11.10.10

Wortelsysyteem.

















Bomen bezitten een uitgestrekt wortelsysteem. De wortels zijn nodig om de boom houvast te geven en water en andere essentiële elementen uit de bodem te ontrekken. De meeste boomwortels groeien ondiep en zelden meer dan een meter onder de grond. Uiteraard zijn er uitzonderingen op de regel. Dennen (Pinus) bijvoorbeeld hebben een penwortel die vanuit de stamvoet recht de grond ingaat. Bij de grove den (Pinus sylvestris) kan die tot 15 meter diep gaan. Gelijkaardige aanpassingen hebben soorten die op droge, rotsige bodems groeien.

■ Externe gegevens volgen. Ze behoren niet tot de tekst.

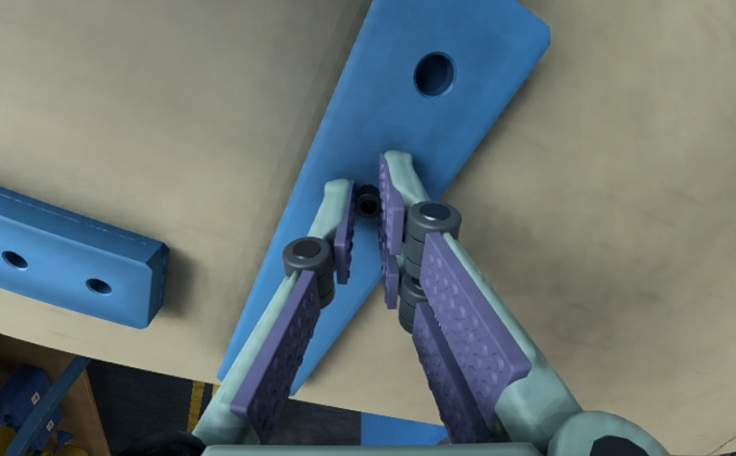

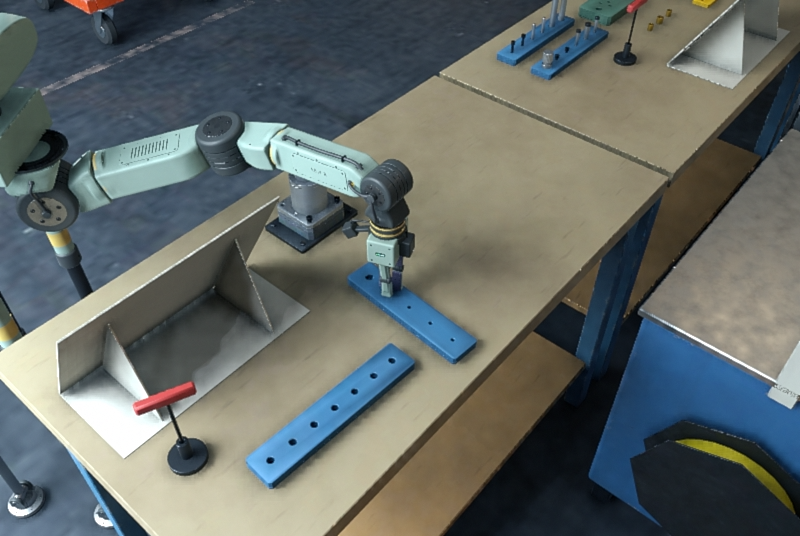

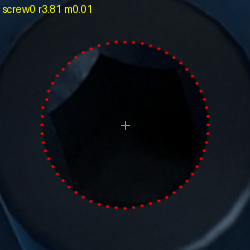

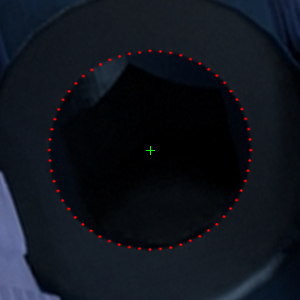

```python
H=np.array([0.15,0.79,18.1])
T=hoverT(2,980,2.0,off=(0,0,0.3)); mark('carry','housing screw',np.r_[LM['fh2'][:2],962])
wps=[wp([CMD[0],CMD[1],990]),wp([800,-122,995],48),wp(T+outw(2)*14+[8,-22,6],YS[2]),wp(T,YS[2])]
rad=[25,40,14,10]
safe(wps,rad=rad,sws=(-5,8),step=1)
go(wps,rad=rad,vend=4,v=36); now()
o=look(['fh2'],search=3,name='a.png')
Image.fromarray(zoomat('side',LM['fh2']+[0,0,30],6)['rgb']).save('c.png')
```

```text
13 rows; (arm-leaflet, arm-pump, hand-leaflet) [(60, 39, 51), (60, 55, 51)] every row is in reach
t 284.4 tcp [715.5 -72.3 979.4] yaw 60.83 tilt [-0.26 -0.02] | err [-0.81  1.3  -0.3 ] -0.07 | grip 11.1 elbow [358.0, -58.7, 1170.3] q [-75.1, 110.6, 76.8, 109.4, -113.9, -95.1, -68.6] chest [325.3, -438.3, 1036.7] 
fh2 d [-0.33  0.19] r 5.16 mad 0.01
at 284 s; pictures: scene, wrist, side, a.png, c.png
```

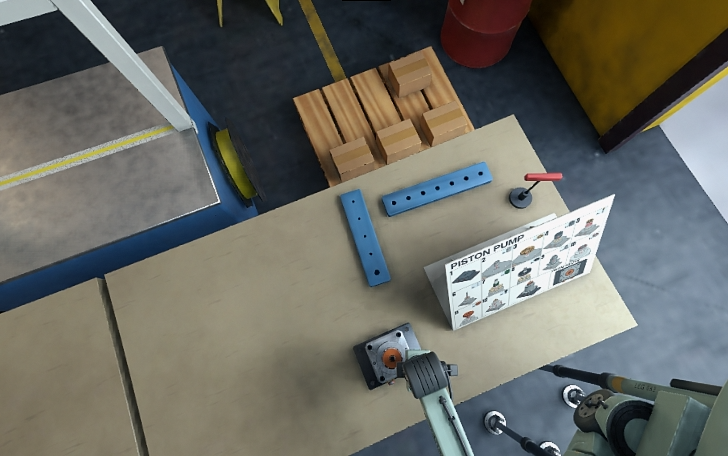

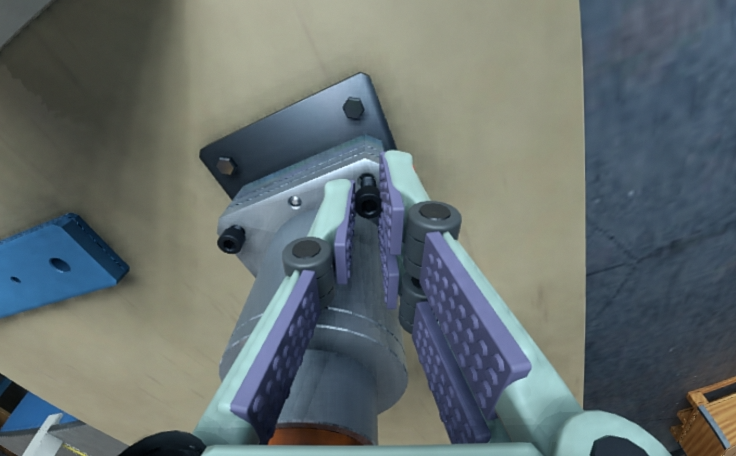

De wortels zoeken hun weg over een grote oppervlakte. Indien alle (haar)wortels, die over een bosoppervlakte van 1 ha in de eerste 70 cm van de bodemlaag aanwezig zijn, aan elkaar worden geknoopt, omvatten ze een afstand van 31000 km of ongeveer ¾ van de omtrek van de aarde. De hoofdwortels zijn erg sterk en vaak scherp als een speer. Ze zijn bij machte door verharding te dringen of ze naar omhoog te duwen. Wandelaars ervaren dit maar al te vaak door erover te struikelen.